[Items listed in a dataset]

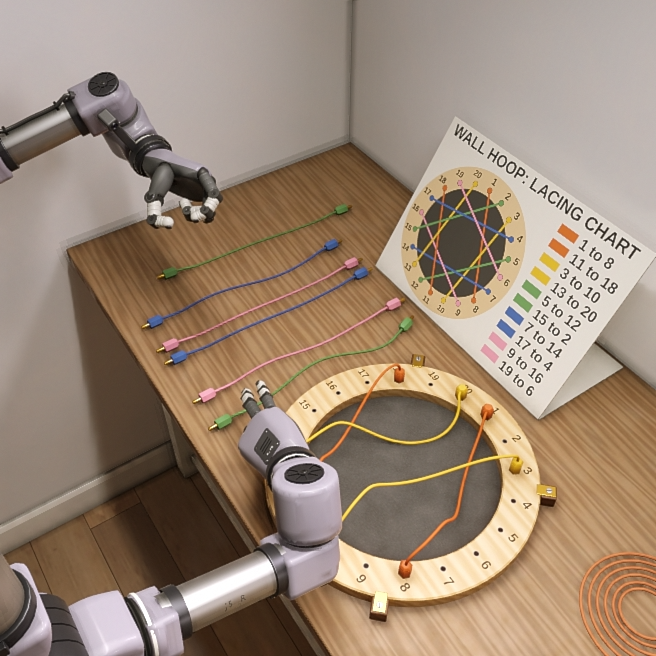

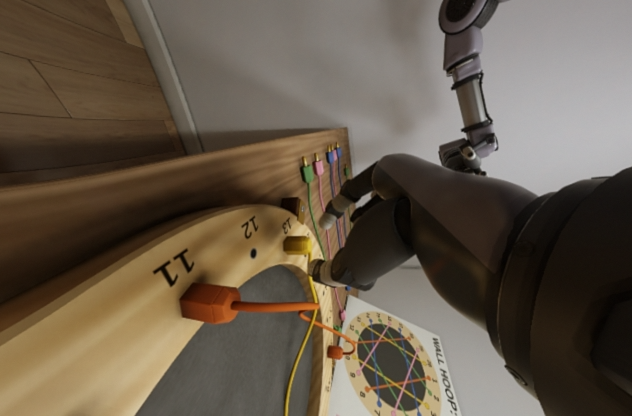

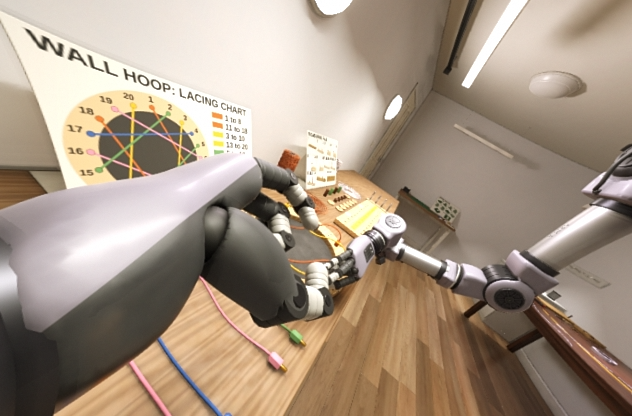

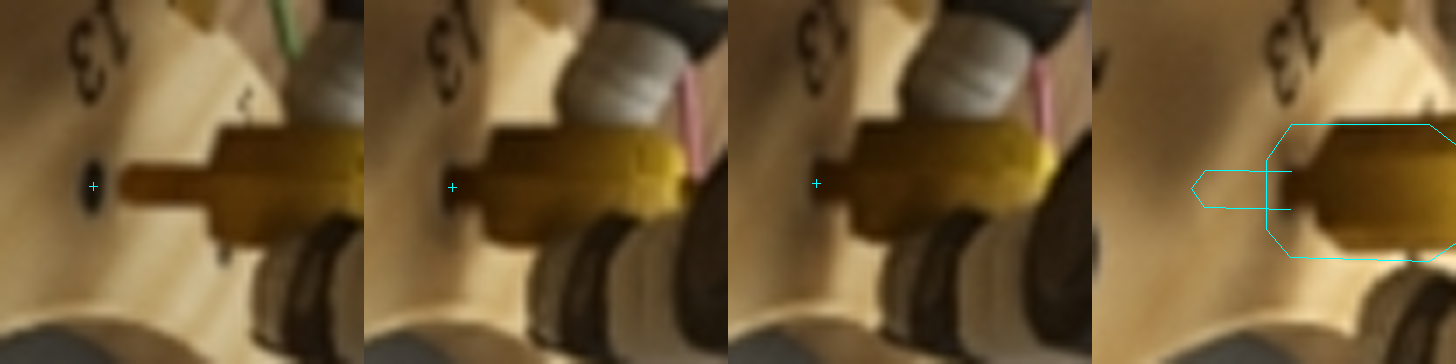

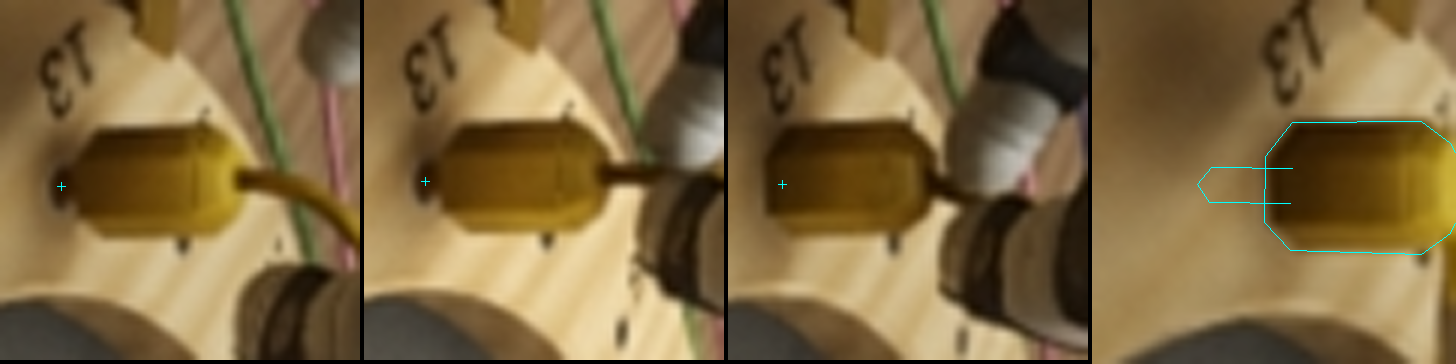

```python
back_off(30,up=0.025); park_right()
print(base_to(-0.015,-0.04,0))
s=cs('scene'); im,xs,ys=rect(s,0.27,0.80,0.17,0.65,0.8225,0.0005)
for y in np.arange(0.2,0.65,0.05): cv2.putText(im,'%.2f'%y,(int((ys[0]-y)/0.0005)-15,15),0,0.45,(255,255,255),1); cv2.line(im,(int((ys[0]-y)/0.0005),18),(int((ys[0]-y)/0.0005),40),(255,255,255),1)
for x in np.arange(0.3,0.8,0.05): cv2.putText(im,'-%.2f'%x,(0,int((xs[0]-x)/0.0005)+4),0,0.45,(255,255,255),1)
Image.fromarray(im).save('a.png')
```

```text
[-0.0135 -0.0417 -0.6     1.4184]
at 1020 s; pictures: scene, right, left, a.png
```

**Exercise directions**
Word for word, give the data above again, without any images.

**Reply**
```python
back_off(30,up=0.025); park_right()
print(base_to(-0.015,-0.04,0))
s=cs('scene'); im,xs,ys=rect(s,0.27,0.80,0.17,0.65,0.8225,0.0005)
for y in np.arange(0.2,0.65,0.05): cv2.putText(im,'%.2f'%y,(int((ys[0]-y)/0.0005)-15,15),0,0.45,(255,255,255),1); cv2.line(im,(int((ys[0]-y)/0.0005),18),(int((ys[0]-y)/0.0005),40),(255,255,255),1)
for x in np.arange(0.3,0.8,0.05): cv2.putText(im,'-%.2f'%x,(0,int((xs[0]-x)/0.0005)+4),0,0.45,(255,255,255),1)
Image.fromarray(im).save('a.png')
```

```text
[-0.0135 -0.0417 -0.6     1.4184]
at 1020 s; pictures: scene, right, left, a.png
```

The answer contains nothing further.